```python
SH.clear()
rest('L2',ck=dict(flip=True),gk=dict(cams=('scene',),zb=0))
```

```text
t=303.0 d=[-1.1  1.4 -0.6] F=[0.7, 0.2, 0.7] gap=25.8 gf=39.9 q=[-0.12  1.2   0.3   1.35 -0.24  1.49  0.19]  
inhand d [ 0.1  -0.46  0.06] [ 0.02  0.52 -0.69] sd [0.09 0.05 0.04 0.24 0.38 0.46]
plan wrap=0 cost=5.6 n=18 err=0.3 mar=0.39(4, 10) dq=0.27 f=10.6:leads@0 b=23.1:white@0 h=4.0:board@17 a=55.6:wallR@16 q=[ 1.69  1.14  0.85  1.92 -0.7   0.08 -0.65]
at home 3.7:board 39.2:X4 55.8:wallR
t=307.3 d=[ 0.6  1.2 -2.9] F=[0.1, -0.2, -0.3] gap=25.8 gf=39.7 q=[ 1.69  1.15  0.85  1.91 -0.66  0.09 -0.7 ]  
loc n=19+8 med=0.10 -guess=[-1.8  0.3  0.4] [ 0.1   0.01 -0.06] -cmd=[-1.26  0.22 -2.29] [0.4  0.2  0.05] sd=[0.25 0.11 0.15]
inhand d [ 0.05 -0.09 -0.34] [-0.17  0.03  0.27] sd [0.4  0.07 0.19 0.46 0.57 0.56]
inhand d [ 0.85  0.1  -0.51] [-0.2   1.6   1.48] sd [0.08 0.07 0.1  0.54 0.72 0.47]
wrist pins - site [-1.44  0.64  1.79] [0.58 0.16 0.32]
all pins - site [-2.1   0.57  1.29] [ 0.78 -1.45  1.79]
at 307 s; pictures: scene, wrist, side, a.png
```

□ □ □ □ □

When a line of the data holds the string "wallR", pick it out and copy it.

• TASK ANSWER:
plan wrap=0 cost=5.6 n=18 err=0.3 mar=0.39(4, 10) dq=0.27 f=10.6:leads@0 b=23.1:white@0 h=4.0:board@17 a=55.6:wallR@16 q=[ 1.69  1.14  0.85  1.92 -0.7   0.08 -0.65]
at home 3.7:board 39.2:X4 55.8:wallR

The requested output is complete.